The extent of sampling varied among sites and years owing to the abundance of fish and logistic constraints (e.g., travel difficulties and other activities), but in all cases we visited the creeks on one or more days during the season (late July and August), measured senescent dead and bear-killed sockeye salmon, and made complete or partial carcass counts. Data were collected at Bear Creek on 25 d from 1995 to 1999, at Pick Creek on 10 d from 1995 to 1998, at Chinkelyes Creek on one day each in 1994, 1995 and 1999, and at the Pedro Bay ponds on 6 d in 1999. Sex- and site-specific regression relationships between head length and body length were used to estimate the length of fish whose bodies were partially consumed. For Pick Creek, body length was 2.77 × head length + 212.98 for males (r² = 0.75) and 4.08 × head length + 215.98 for females (r² = 0.66). For Bear Creek, body length was 2.36 × head length + 270.41 for males (r² = 0.61) and 4.03 × head length + 231.67 for females (r² = 0.61). For the Pedro Bay Ponds, body length was 2.55 × head length + 249.34 for males (r² = 0.59) and 4.01 × head length + 230.98 for females (r² = 0.60; P < 0.001 in all cases). At Chinkelyes Creek, only fish measured for body length were used in the analysis. Length data were analyzed using a separate two-way analysis of variance (ANOVA) with creek and mode of death as factors for males and females because the size difference between sexes is so well-established (e.g., Blair et al. 1993; Quinn and Kinnison 1999) and because combining the sexes into 3-way analyses resulted in unbalanced sample sizes. Carcasses too deteriorated for measurement were counted to estimate the sex ratios of senescent and bear-killed fish. As with Hansen Creek, we combined the data on the size distributions of bear-killed salmon from Bear Creek with the relative abundance of killed and senescent fish to produce estimates of the probability of predation on males and females of different size-classes. The data were combined over the years of sampling, and we then used the data on size at age to estimate predation as a function of fish age.

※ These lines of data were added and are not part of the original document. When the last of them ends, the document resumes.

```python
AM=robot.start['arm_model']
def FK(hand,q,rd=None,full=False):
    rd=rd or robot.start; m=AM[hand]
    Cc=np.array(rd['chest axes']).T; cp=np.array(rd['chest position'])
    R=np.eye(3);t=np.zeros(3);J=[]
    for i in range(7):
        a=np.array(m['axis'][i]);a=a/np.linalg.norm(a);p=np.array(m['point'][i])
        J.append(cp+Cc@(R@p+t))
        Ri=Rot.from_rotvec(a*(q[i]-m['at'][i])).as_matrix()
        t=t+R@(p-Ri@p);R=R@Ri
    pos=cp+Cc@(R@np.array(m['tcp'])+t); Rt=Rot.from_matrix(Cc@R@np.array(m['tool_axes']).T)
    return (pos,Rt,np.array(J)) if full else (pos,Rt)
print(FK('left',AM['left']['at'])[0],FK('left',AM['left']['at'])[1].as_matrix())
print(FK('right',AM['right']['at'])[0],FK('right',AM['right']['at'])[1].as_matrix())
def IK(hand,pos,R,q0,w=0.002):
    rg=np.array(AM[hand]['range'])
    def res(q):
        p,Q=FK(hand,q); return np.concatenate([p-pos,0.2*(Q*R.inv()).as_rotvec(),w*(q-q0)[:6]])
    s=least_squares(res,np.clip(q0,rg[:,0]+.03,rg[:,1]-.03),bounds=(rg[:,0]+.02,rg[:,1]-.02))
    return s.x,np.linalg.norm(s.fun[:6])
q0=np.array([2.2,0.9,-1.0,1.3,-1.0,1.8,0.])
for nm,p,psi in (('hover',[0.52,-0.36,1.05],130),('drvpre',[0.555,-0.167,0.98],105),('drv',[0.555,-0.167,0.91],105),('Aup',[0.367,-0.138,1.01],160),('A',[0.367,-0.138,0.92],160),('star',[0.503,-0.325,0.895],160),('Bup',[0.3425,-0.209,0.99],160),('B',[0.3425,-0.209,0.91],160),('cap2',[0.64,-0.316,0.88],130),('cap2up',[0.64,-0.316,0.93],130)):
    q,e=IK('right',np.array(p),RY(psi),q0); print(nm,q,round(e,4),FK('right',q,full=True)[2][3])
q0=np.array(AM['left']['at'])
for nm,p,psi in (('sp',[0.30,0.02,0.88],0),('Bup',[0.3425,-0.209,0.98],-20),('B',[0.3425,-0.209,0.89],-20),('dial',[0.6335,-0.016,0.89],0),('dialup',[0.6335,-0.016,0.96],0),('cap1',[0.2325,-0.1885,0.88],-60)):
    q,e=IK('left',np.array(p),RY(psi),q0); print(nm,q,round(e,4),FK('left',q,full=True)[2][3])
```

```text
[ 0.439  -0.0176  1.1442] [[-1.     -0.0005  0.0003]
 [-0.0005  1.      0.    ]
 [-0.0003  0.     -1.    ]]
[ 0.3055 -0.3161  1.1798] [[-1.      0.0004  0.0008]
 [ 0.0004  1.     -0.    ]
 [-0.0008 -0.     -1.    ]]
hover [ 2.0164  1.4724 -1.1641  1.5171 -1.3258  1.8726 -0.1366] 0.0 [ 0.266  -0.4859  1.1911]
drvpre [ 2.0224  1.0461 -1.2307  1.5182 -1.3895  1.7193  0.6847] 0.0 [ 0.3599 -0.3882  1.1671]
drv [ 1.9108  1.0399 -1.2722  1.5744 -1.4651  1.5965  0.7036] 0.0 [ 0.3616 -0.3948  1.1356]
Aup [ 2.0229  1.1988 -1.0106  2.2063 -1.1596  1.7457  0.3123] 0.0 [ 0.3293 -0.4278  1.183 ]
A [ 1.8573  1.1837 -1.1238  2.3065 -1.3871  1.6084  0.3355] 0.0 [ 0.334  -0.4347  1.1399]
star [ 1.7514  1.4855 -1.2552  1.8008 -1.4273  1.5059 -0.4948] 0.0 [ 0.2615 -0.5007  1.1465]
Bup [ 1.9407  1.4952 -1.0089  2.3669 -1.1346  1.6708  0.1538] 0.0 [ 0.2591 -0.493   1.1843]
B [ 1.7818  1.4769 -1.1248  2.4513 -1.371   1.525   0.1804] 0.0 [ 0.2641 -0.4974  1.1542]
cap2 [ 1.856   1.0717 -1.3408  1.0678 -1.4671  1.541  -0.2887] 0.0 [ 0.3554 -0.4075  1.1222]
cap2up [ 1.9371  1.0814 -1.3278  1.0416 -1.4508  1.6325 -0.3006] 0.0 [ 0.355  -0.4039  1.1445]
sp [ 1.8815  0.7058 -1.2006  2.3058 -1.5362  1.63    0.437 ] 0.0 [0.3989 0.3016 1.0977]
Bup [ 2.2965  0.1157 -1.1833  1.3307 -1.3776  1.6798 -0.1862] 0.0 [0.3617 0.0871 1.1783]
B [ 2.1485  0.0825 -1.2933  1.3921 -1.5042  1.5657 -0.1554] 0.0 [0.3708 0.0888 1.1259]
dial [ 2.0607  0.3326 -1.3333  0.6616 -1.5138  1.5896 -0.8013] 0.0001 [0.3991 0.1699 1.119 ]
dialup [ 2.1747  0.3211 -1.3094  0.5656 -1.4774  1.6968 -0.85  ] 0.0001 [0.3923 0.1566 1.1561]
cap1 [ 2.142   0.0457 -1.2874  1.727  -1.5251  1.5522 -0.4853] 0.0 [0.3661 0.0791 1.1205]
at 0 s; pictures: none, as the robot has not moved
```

Excluding Hansen, Pick, and Bear creeks, 14 other creeks (Figure 1) were sampled on one day during the 1997–1999 spawning seasons in the Wood River Lake system. Six creeks were surveyed every year (Eagle, Happy, Hidden Lake, Ice, Lynx, and Yako creeks), six in 2 of the 3 years (Big Whitefish, Little Whitefish, Elva, Kema, Mission, and Stovall creeks), and 2 were sampled in only 1 year (Fenno and Grant creeks). On these surveys, the crew counted the total number of live, senescent dead and bear-killed sockeye salmon by sex over the entire creek or over an established reference reach if the creek was too large for a comprehensive survey. Methods were similar among years and provided an index of predation. To compare with the more intensive data from Hansen, Bear and Pick creeks and the Pedro Bay ponds, we initially calculated the sex ratio of live, bear-killed, and senescent dead salmon from these 32 surveys. For subsequent analyses we included the data from the comprehensive annual surveys on Pick (in 1998) and Bear Creek (1997–1999) and the results from the total counts on Hansen Creek (1997–1999) to provide the best characterization of the range of sex-biased predation among all sites in the Wood River system. For Hansen Creek, the fish classified as stranded or gull-pecked in the detailed analysis (above) were classified as senescent deaths for comparison with other creeks.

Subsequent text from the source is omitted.